We currently develop (attention: this is work in progress) a step-by-step guide on how to submit at documentation/README.md.

What is TREC AutoJudge?

TREC Auto-Judge offers the first rigorous, cross-task benchmark for Large-Language-Model judges.

While Large-Language-Model judges have emerged as a pragmatic solution when manual relevance assessment is costly or infeasible. However, recent studies reveal wide variation in accuracy across tasks, prompts, and model sizes.

Currently, shared task organizers choose an LLM judge per track ad hoc, risking inconsistent baselines and hidden biases.

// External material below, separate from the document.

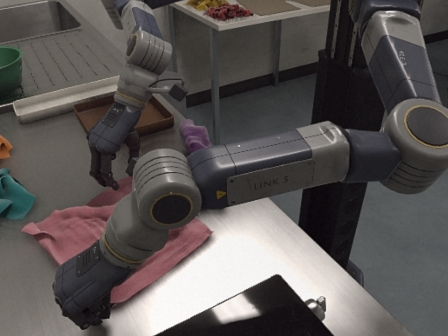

Auto-Judge provides a test bed for comparing different LLM judge ideas across several tasks and correlate results against manually created relevance judgments. AutoJudge proved a testbed to study emerging evaluation approaches, as well as vulnerabilities of LLM judges, and the efficacy of safeguards for those vulnerabilities.

This Auto-Judge evaluation script standardizes data handling and evaluation across multiple shared tasks/TREC tracks that rely on LLM judging and provided a centralized, comparative evaluation of LLM judges under realistic conditions.

What is this code for?

This project provides a means to evaluate AutoJudge approaches and provide a system ranking / leaderboard.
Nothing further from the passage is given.